Auth: silently refresh expired sessions and return users to the page they were on #6

Problem

The SSO (kanidm) issues short-lived tokens, so the login session expires quickly. Two user-visible pains:

  1. Lost location. After re-authenticating, the user lands on the dashboard instead of the page they were on.
    • Before: https://gitshark.ha1nz.de/repos/workaround/Gitshark/issues
    • After: https://gitshark.ha1nz.de/
  2. Visible re-auth. Every ID-token expiry forces a round-trip through the IdP (or a manual "Log in" click). This should be invisible.

Research / current state

  • quarkus.oidc.application-type=web-app; quarkus.oidc.token.refresh-expired is not set (default false). When the ID token expires, Quarkus invalidates the session cookie instead of using the refresh token. Default quarkus.oidc.authentication.session-age-extension is only 5 minutes.
  • Most pages are anonymous-permitted (quarkus.http.auth.permission.authenticated.paths only protects /login, /settings/*, /repos/new, /onboarding, /following*).

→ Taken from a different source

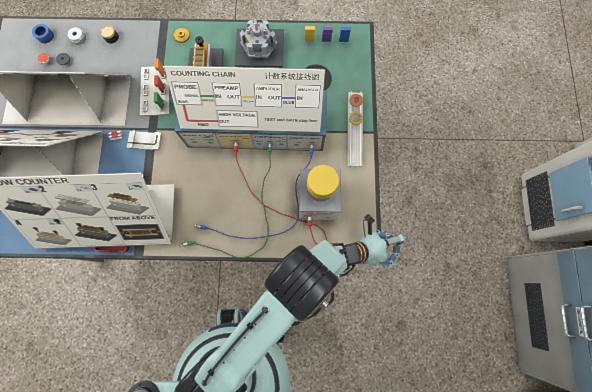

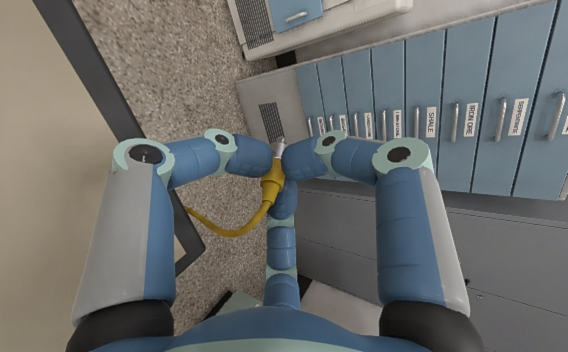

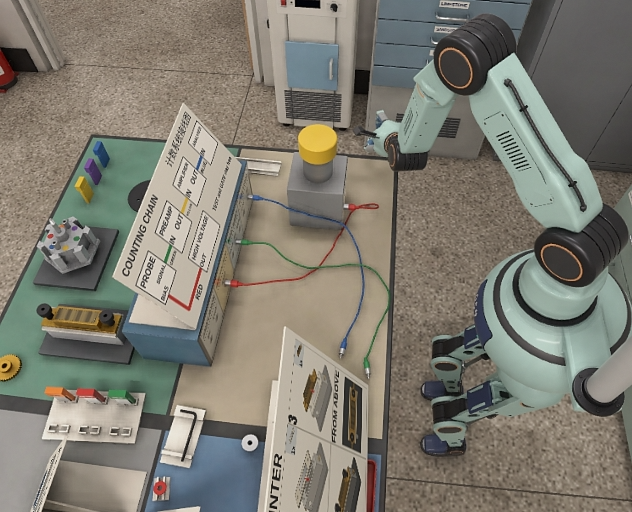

So after expiry the user silently becomes logged out on public pages, clicks Log in (layout.html:28/login), and HomeResource.login() hardcodes Response.seeOther("/") (HomeResource.java:97-104) — that is where the original page is lost.
  • The UI is fully server-rendered (no htmx/fetch/XHR in any template), so a server-side silent refresh is sufficient; no JavaScript refresh machinery and no java-script-auto-redirect handling needed.
  • kanidm facts:
    • Access/ID tokens are short-lived by design (~15 min in the refresh-token design doc); extending them meaningfully on the SSO side is not the intended path.
    • OAuth2 refresh token expiry is currently hard-coded to 16 h (kanidm#3040 tracks making it configurable; offline_access is discussed in kanidm#4034). So the practical ceiling for a fully silent session is ~16 h; beyond that the code flow runs again (still silent while the kanidm SSO session is alive).
    • No end_session_endpoint (already documented in application.properties), irrelevant here.
    • kanidm validates redirect_uri strictly, which matters for Part A below.

Proposal

Part A — return to the original page after login

  • Point the header Log in link at /login?redirect=<current path + query> (URL-encoded), and make HomeResource.login() redirect there instead of the hardcoded /.
    • Open-redirect guard: accept only local paths — must start with /, must not start with // or contain a scheme; otherwise fall back to /.
  • For challenges triggered on protected paths (e.g. deep link to /settings/... while logged out), rely on Quarkus restoring the original request URI. If a fixed callback is registered in kanidm (strict redirect_uri matching), set:
    quarkus.oidc.authentication.redirect-path=/login
    quarkus.oidc.authentication.restore-path-after-redirect=true
    
    With restore-path-after-redirect=true Quarkus sends the user back to the originally requested URL after the code flow; only direct visits to /login hit the redirect-param logic.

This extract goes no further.